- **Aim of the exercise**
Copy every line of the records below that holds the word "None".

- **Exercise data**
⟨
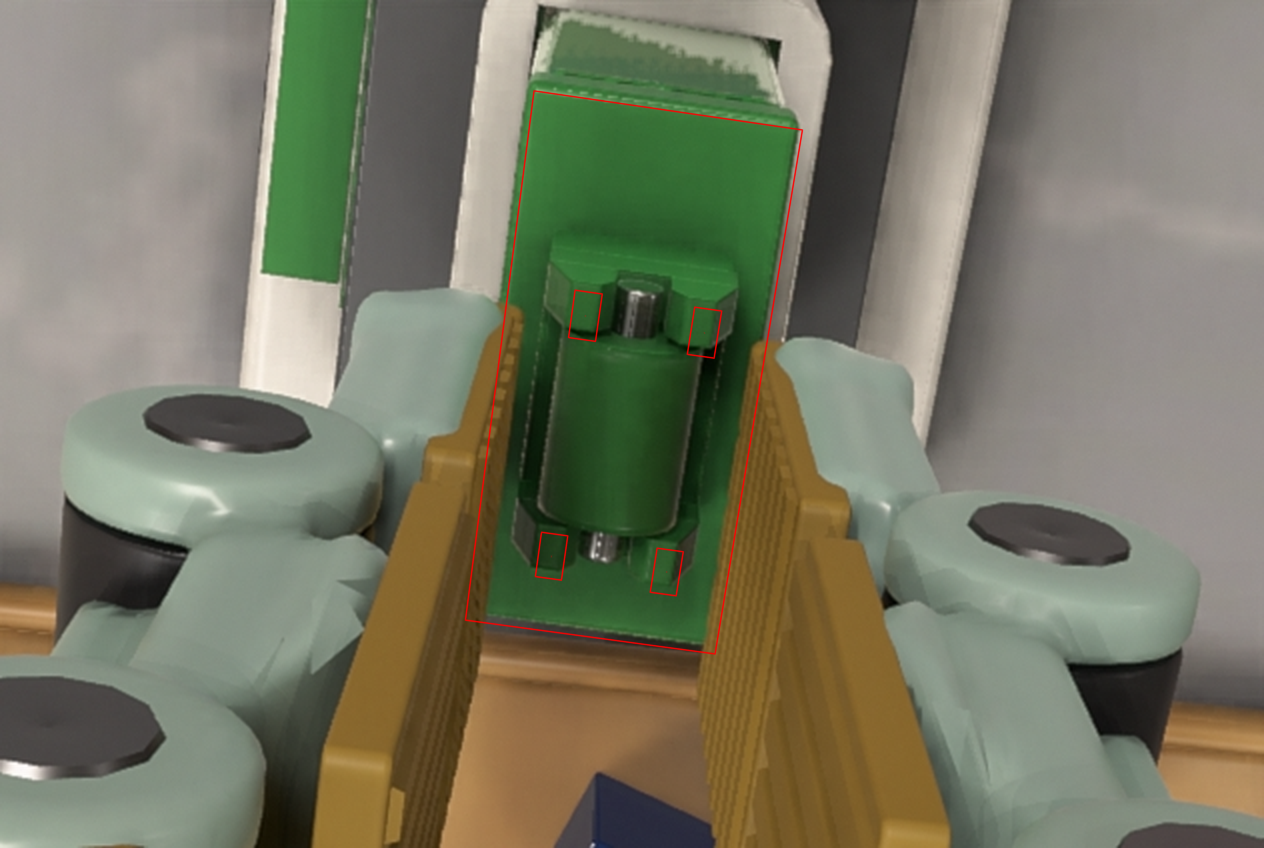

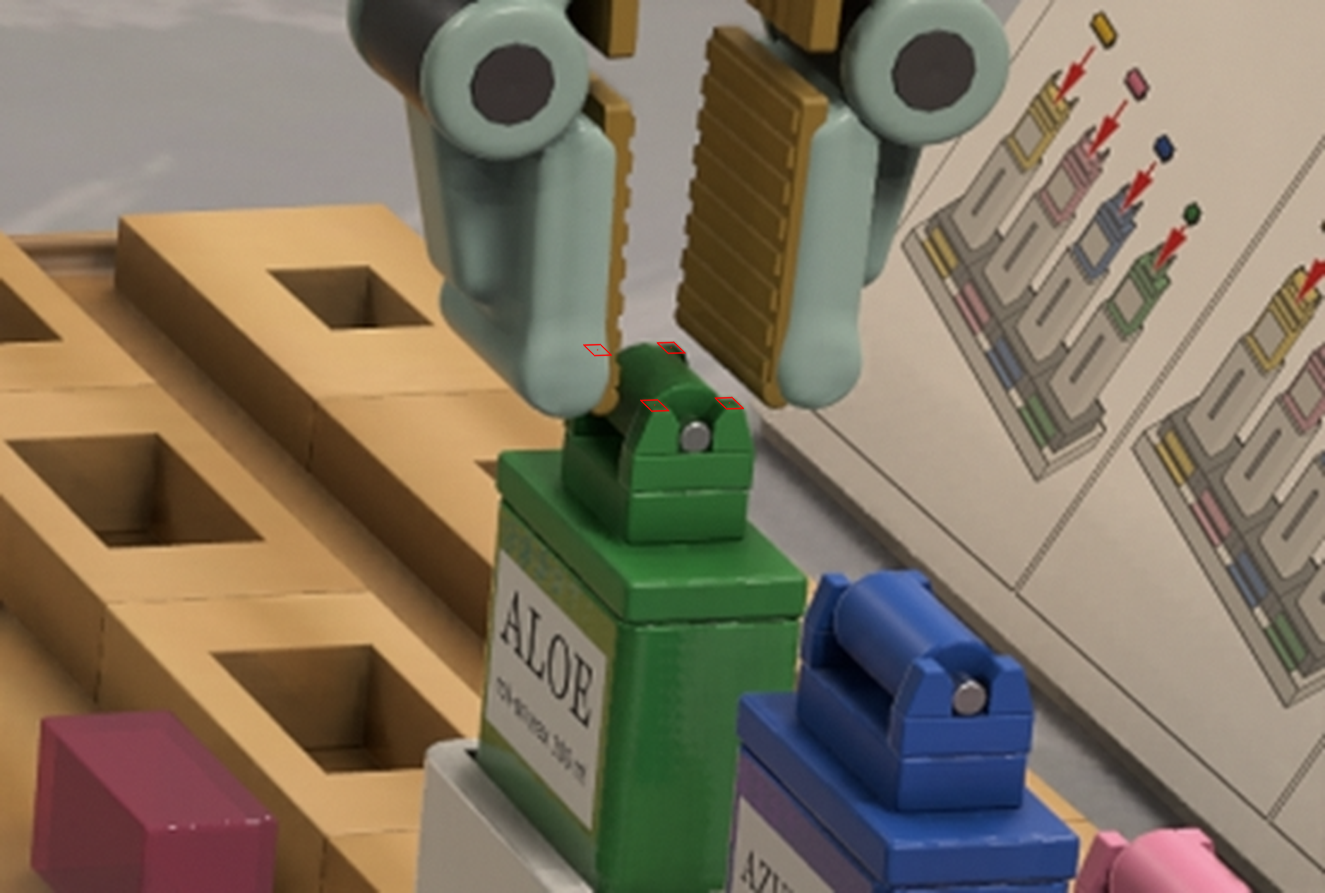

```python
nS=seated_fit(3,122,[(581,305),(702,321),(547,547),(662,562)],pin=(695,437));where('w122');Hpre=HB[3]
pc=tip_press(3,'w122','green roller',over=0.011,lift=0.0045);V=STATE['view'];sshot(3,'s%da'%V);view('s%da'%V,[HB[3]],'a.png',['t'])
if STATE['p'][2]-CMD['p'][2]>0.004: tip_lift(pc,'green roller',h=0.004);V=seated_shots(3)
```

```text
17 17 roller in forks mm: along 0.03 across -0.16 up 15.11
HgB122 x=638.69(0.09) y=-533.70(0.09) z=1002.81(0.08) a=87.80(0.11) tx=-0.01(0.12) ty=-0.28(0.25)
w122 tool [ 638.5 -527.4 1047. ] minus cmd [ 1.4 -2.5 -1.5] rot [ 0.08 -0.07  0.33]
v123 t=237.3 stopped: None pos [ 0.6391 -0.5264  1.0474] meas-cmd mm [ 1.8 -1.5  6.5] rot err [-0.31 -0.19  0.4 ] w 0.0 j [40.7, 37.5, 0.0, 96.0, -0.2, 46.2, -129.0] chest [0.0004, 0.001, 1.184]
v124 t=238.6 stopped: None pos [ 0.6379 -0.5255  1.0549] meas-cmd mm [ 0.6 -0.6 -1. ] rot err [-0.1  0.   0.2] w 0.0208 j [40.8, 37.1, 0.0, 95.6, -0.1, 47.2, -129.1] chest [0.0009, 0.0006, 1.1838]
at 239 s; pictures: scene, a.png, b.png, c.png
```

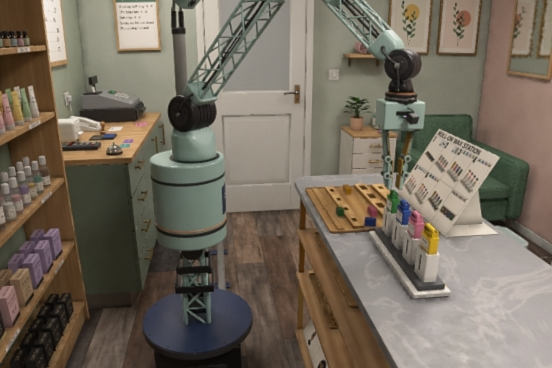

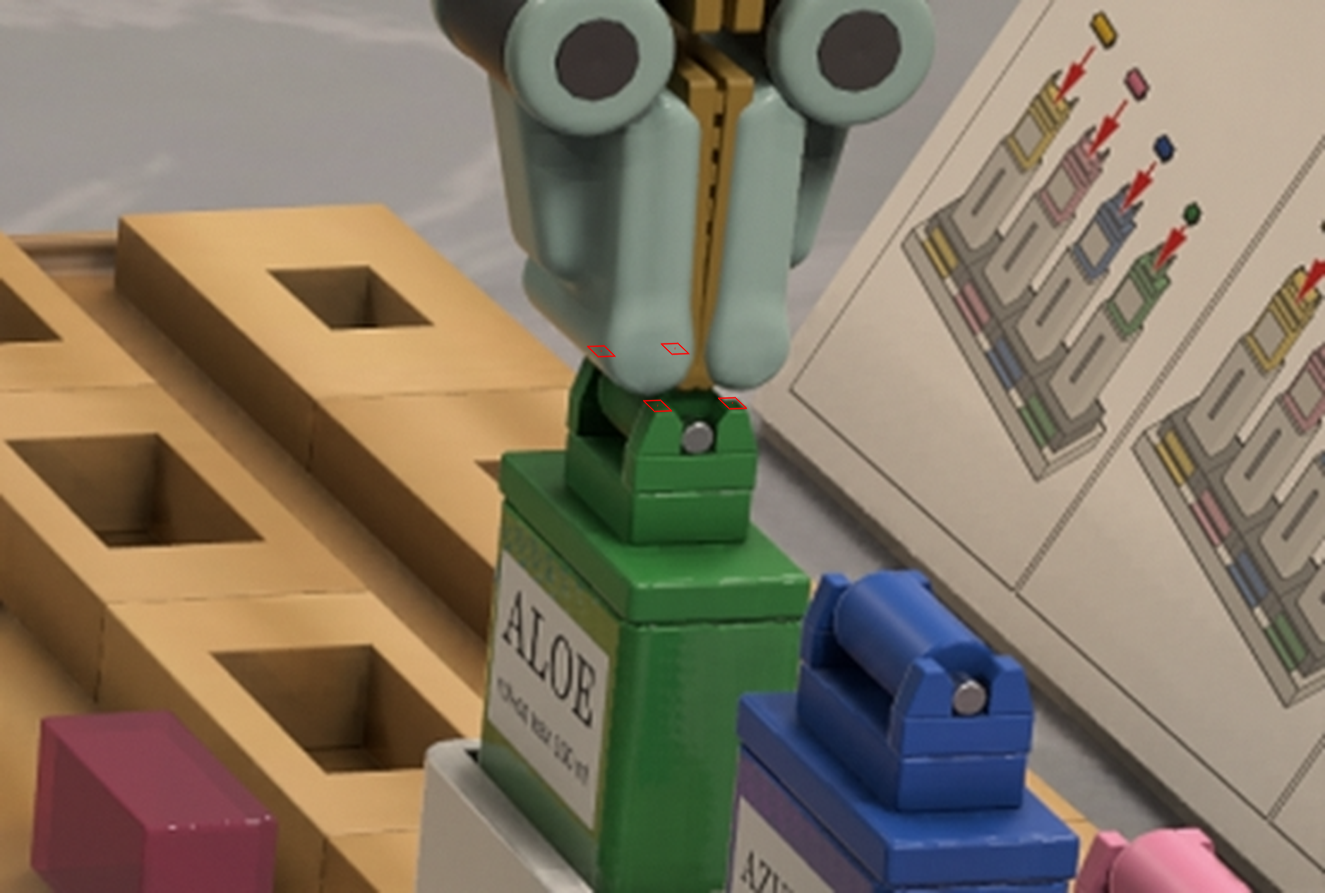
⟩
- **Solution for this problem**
v123 t=237.3 stopped: None pos [ 0.6391 -0.5264  1.0474] meas-cmd mm [ 1.8 -1.5  6.5] rot err [-0.31 -0.19  0.4 ] w 0.0 j [40.7, 37.5, 0.0, 96.0, -0.2, 46.2, -129.0] chest [0.0004, 0.001, 1.184]
v124 t=238.6 stopped: None pos [ 0.6379 -0.5255  1.0549] meas-cmd mm [ 0.6 -0.6 -1. ] rot err [-0.1  0.   0.2] w 0.0208 j [40.8, 37.1, 0.0, 95.6, -0.1, 47.2, -129.1] chest [0.0009, 0.0006, 1.1838]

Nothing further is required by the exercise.